O Verão passou e o abacateiro
desenvolvendo-se lindamente. A certa altura nem precisou mais dos nossos
cuidados especiais, porque todas as noites a rega automática entrava em
funcionamento e a água que recebia era mais que suficiente para o seu
crescimento. Estava finalmente vingado e independente.
Um dia eu vinha a subir as escadas que
ligam a praceta de baixo à minha, num nível mais acima e vejo um jardineiro a
cortar a relva, mesmo junto ao abacateiro. Corri na direcção dele para lhe
pedir com delicadeza, o cuidado devido com a planta. Era um indivíduo na casa
dos trinta e muitos, de aspecto rude, pele muito estragada do sol e parava a
máquina para dar uma fumaça no cigarro que mantinha entre os dedos.

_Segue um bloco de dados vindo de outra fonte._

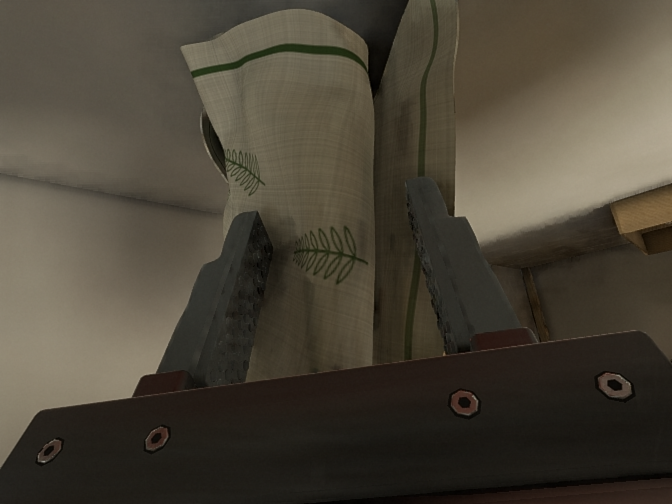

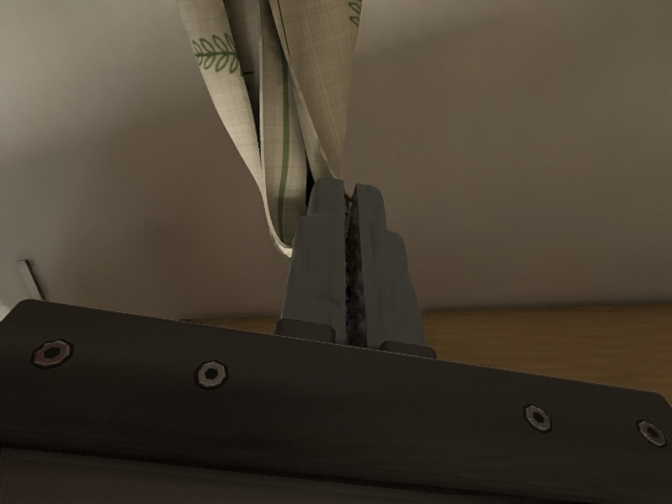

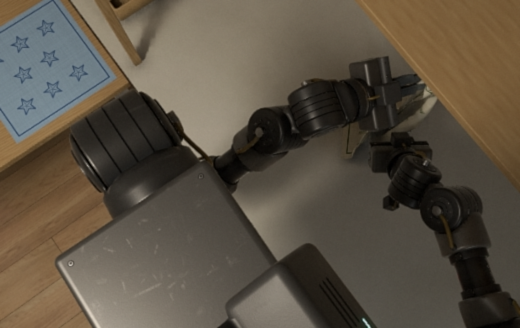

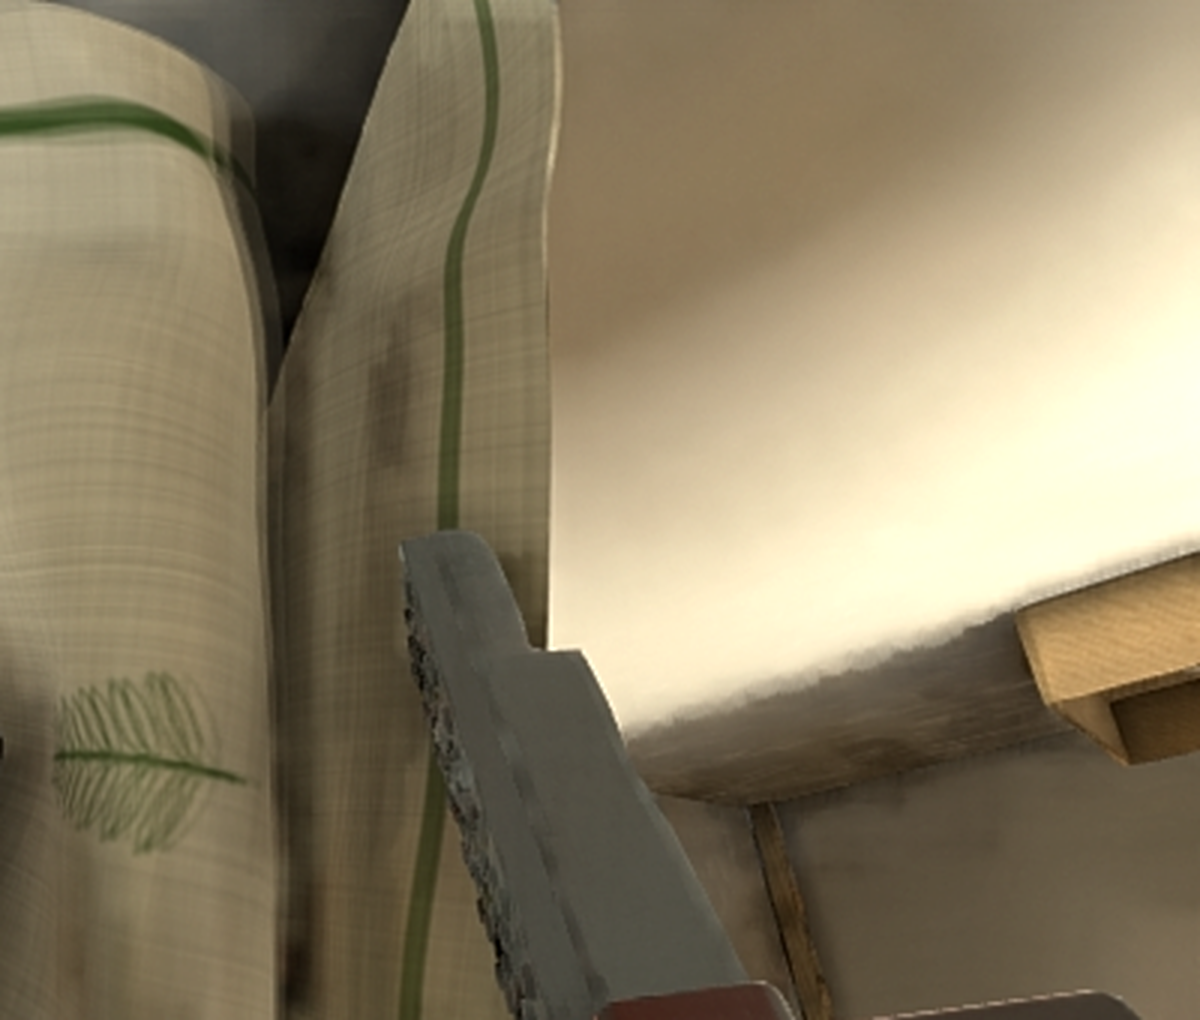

Quando cheguei ao pé dele, imediatamente
parou, desviando o cigarro, o que muito agradeci. Pedi-lhe apenas que tivesse o
máximo cuidado com o abacateiro que estava em início de vida, para ver se ele
vingava. Olhou para a planta e perguntou se me estava a referir àquilo,
apontando com o dedo. Respondi que sim e que por ser ainda muito pequeno,
poderia passar despercebido, apesar das pedras em círculo à sua volta.

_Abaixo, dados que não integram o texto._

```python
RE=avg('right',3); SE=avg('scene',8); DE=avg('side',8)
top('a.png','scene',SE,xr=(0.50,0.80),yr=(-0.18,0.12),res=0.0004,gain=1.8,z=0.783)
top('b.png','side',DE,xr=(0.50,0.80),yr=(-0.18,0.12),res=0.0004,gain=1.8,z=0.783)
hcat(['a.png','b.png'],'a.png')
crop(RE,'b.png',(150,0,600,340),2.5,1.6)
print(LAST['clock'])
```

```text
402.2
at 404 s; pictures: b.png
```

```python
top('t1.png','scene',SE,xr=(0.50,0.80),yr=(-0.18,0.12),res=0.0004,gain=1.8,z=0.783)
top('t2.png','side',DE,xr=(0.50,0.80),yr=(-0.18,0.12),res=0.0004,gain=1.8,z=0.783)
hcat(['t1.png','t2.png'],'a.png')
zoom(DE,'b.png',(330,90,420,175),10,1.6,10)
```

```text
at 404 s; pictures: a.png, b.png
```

Ele continuou a olhar vagarosamente para a
planta e foi fazendo umas perguntas em relação ao assunto em questão. Pela
pronúncia percebi imediatamente que era brasileiro. E no seu jeito de falar,
lento e afável, genuinamente brasileiro, foi-me tranquilizando, dizendo que
eram sempre cuidadosos com o que faziam. Ficou um pouco espantado por se tratar
de um abacateiro, por conta do clima, mas era tudo uma questão de sorte. E mais
umas quantas coisas acerca do mesmo. Dar fruto, não dar fruto, até me disse que
não me preocupasse quanto a isso que ele mesmo poderia, na altura certa, fazer
uma enxerto ou coisa que o valha, para o tornar produtivo. Mas se calhar nem
seria preciso.
Comentou que num espaço tão grande bem
podia haver mais árvores de fruto. Pois, respondi-lhe que pensava o mesmo. Por
isso mesmo tinha começado com aquele e se vingasse, o meu plano era “invadir” os
jardins com outras árvores. Aquela seria a experiência de partida. E só então
ele percebeu que tinha sido eu a mentora do projecto. Quando se apercebeu
disso, perguntou na sua bela pronúncia brasileira que eu tanto gosto e tanto
amo, quem tinha plantado ali o abacateiro.

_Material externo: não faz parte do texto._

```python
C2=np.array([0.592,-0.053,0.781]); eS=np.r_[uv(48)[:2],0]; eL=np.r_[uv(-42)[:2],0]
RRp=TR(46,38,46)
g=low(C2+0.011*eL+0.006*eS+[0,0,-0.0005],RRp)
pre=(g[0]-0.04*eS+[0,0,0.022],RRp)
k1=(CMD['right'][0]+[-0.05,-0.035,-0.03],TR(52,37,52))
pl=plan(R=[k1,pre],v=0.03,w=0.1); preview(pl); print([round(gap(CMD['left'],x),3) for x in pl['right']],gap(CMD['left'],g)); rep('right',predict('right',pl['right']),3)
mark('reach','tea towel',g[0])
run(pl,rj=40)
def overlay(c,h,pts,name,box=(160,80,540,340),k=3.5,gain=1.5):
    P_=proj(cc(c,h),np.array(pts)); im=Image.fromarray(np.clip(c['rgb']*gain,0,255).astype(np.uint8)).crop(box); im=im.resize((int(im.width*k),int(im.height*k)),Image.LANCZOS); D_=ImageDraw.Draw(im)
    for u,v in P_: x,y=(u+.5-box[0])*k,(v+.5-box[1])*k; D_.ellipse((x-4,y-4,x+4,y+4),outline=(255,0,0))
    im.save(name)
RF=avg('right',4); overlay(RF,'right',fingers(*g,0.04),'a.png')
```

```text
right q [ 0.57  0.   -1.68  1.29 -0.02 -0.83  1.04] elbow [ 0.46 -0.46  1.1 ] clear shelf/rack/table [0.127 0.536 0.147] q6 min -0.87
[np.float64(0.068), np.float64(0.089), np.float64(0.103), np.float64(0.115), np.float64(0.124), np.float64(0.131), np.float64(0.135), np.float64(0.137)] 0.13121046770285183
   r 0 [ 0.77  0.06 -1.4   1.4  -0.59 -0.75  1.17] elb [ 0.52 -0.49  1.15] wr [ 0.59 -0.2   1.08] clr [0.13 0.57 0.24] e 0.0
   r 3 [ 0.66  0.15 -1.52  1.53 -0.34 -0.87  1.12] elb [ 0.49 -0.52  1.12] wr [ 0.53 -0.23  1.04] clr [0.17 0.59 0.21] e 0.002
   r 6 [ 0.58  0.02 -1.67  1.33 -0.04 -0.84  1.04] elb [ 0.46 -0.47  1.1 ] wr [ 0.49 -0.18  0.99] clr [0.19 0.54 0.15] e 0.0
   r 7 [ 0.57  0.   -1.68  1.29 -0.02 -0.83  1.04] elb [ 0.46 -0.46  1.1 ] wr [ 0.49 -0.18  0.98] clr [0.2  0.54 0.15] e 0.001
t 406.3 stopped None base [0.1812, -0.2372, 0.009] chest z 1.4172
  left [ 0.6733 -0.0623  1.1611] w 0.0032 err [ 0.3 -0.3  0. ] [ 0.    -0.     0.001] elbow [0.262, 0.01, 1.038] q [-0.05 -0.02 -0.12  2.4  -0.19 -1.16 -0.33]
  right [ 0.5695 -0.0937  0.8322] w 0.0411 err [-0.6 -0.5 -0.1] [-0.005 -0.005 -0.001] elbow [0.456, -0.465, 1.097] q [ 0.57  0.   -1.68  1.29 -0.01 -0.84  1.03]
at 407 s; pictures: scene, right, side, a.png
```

Pensando que ele já tinha percebido isso,
respondi com toda a naturalidade que tinha sido eu. Ah… você? Perguntou. Sim,
respondi novamente, sem falsa modéstia, mas com a maior das humildades. E o
jardineiro, uma pessoa simples, bem simples, de aspecto displicente e até um
pouco rude, mas só por fora, porque por dentro já tinha mostrado grandiosidade
de espírito, o jardineiro do meu condomínio, a pessoa mais banal, talvez sem
instrução, de baixo nível social e sei lá mais o quê, espantado,
espantadíssimo, uma vez mais perguntava, “mais foi você qui plantou…?” Sim, fui
eu, respondi, sem perceber muito bem quanto espanto e quanta admiração,
pensando até se teria feito alguma coisa errada.
E olhando bem para mim, bem fundo nos meus olhos, enquanto eu também olhava para ele bem dentro dos seus olhos, à espera do desfecho de tanta admiração, um pouco desconcertada até, surpreendentemente, aquela criatura de natureza humilde, deixando-me sem palavras, respondeu: “Parabéns… parabéns, viu!”
Parabéns(!)... dizia ele...
Esperava tudo menos uma reacção daquelas.
Esperava que ele me chateasse a paciência porque aquilo lhe dava mais trabalho
a cortar a relva. Esperava que ele nem falasse comigo. Esperava que ele
encolhesse os ombros desdenhando a existência do abacateiro. Esperava tudo,
tudo, menos a reacção que teve.
De repente percebi o quanto somos
preconceituosos, mesquinhos e tanta coisa mais. O importante ali, o
inusitado e o que realmente é relevante é que o homem, que aparentemente era
insignificante, pelas suas roupas, por tudo, bem pelo contrário, não era nada
disso. Pelo contrário sim, era um ser altamente sensível, um diamante em bruto,
que simplesmente teve a nobreza de saber apreciar e valorizar um pequeno gesto
de ter plantado uma árvore, que para ele, contrariamente ao meu superficial
julgamento, era uma coisa muito especial.
E eu agradeci à vida por ter encontrado no
meu caminho aquela criatura sem rosto, de alma grande, grande. Era eu que
deveria dar-lhe os parabéns e não ele a mim. O seu gesto foi de uma rara beleza e jamais
esquecerei, pois é ele que está de parabéns, não eu.